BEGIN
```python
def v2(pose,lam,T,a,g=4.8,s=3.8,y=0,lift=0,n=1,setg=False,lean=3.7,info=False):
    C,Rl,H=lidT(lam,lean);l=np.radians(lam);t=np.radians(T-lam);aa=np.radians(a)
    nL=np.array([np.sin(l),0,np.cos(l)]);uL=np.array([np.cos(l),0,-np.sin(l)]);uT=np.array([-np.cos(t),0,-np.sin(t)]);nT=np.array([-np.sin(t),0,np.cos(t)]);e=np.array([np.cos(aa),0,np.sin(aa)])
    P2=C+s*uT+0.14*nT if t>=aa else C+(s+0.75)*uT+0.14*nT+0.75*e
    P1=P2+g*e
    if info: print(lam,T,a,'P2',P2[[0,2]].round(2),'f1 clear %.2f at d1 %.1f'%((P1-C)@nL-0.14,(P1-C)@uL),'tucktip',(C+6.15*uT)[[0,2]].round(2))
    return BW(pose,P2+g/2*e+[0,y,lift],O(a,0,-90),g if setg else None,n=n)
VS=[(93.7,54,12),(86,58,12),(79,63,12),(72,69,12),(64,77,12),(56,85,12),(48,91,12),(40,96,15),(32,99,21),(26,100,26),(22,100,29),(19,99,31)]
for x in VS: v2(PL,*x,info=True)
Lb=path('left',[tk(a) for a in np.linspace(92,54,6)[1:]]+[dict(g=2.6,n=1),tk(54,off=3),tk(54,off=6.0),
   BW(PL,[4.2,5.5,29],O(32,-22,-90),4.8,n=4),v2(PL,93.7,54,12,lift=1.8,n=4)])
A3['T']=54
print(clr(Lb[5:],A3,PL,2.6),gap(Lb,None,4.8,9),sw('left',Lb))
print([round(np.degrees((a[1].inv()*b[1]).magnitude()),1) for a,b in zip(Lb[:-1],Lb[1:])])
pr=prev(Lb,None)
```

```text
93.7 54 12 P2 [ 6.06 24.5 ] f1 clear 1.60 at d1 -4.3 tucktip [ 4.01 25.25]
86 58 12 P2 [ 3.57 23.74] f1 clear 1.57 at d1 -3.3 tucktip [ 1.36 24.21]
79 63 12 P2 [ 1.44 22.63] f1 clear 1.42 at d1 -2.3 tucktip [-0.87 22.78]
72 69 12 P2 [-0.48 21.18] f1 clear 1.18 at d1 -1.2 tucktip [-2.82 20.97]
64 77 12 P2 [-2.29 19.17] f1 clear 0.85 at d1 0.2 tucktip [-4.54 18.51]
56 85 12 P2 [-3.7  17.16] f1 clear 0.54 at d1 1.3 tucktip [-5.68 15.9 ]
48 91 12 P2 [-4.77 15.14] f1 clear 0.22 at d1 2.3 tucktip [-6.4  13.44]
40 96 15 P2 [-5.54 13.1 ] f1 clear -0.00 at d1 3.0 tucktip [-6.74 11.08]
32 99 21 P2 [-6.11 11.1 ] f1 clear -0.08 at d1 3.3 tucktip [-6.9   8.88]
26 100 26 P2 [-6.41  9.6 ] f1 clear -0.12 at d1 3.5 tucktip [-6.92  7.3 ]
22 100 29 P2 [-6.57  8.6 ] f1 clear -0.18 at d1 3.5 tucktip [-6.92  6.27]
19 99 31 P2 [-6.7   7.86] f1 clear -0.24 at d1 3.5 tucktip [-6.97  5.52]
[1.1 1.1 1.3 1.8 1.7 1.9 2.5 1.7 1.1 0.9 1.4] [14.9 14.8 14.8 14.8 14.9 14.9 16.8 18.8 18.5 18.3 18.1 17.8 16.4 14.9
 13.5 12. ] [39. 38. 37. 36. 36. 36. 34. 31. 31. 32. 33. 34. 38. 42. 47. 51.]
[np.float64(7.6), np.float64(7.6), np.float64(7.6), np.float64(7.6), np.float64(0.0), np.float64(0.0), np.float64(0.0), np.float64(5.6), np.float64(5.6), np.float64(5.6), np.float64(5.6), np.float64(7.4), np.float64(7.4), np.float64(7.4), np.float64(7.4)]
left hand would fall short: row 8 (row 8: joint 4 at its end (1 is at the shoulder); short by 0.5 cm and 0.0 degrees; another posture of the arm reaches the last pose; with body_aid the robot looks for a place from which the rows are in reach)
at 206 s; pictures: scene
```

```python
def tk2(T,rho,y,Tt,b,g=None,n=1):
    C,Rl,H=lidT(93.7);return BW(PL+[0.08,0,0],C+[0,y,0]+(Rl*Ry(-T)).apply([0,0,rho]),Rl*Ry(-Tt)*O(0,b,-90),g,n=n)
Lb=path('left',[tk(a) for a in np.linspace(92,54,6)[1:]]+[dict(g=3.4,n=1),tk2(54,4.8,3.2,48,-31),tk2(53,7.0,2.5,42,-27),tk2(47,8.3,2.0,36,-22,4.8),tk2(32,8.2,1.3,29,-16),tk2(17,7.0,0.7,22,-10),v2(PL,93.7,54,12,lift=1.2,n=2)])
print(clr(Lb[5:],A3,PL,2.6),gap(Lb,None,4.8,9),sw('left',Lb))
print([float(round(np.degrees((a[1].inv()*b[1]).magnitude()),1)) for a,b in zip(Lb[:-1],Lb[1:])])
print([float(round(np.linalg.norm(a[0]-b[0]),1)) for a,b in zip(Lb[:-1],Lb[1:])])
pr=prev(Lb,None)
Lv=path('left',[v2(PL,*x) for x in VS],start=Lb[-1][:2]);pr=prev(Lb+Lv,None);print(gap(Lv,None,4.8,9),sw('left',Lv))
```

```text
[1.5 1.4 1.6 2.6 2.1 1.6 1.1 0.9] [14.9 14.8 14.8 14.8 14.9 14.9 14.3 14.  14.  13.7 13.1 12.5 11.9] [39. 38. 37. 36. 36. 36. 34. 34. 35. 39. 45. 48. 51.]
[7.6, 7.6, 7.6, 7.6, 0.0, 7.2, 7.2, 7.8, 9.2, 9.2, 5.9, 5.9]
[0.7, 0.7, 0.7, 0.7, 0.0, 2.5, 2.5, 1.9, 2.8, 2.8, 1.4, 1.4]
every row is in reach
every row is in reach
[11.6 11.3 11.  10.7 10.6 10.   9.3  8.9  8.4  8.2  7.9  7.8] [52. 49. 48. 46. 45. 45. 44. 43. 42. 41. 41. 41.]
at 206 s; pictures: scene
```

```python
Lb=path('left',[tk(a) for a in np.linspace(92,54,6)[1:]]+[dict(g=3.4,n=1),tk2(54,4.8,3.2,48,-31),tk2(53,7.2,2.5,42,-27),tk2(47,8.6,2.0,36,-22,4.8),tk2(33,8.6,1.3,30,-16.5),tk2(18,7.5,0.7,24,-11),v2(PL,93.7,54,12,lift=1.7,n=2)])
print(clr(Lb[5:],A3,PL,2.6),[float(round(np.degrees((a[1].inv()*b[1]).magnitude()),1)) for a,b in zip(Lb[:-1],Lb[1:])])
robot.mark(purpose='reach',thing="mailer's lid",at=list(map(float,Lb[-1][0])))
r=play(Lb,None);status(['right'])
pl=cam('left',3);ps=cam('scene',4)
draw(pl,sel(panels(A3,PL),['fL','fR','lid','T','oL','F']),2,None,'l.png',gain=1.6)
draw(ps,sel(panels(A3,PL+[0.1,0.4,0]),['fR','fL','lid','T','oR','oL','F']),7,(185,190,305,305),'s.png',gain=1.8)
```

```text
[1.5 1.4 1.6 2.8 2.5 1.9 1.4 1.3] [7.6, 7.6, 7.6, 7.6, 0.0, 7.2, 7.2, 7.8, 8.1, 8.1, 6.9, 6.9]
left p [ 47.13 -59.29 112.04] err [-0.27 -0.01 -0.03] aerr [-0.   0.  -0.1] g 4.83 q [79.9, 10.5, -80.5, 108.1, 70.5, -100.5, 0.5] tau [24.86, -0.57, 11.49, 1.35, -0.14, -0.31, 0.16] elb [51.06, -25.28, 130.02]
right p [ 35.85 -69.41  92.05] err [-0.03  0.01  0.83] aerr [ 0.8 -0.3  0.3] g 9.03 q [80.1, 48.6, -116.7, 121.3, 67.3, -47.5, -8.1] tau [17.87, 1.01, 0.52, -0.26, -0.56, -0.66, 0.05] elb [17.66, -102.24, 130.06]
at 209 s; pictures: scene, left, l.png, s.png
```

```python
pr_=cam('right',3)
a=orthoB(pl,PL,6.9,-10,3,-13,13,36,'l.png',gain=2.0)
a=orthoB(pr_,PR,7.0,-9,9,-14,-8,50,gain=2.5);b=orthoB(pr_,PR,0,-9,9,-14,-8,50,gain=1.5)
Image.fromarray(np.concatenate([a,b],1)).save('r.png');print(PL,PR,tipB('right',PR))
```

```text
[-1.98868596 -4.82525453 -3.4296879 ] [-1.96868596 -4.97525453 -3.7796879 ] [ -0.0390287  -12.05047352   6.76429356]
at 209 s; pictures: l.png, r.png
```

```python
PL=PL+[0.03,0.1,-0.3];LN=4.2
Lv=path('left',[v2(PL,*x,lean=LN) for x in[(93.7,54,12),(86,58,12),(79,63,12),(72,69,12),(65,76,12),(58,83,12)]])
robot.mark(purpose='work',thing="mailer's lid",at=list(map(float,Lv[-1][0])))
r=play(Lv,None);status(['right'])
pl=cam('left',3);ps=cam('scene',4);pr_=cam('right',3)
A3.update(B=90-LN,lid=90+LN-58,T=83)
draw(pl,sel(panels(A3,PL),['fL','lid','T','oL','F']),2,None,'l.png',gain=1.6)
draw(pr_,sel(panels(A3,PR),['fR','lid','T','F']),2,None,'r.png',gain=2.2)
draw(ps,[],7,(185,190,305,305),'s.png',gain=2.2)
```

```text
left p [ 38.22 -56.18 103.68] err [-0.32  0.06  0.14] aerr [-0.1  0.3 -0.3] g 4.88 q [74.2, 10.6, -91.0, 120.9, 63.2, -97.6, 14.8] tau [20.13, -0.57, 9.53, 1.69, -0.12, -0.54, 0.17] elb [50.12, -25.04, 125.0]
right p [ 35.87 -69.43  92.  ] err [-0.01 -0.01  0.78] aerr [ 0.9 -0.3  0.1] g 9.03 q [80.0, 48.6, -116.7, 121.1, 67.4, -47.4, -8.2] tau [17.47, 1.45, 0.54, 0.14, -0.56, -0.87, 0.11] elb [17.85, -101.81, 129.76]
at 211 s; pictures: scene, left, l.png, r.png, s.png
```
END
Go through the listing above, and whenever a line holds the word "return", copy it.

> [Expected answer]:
    return BW(pose,P2+g/2*e+[0,y,lift],O(a,0,-90),g if setg else None,n=n)
    C,Rl,H=lidT(93.7);return BW(PL+[0.08,0,0],C+[0,y,0]+(Rl*Ry(-T)).apply([0,0,rho]),Rl*Ry(-Tt)*O(0,b,-90),g,n=n)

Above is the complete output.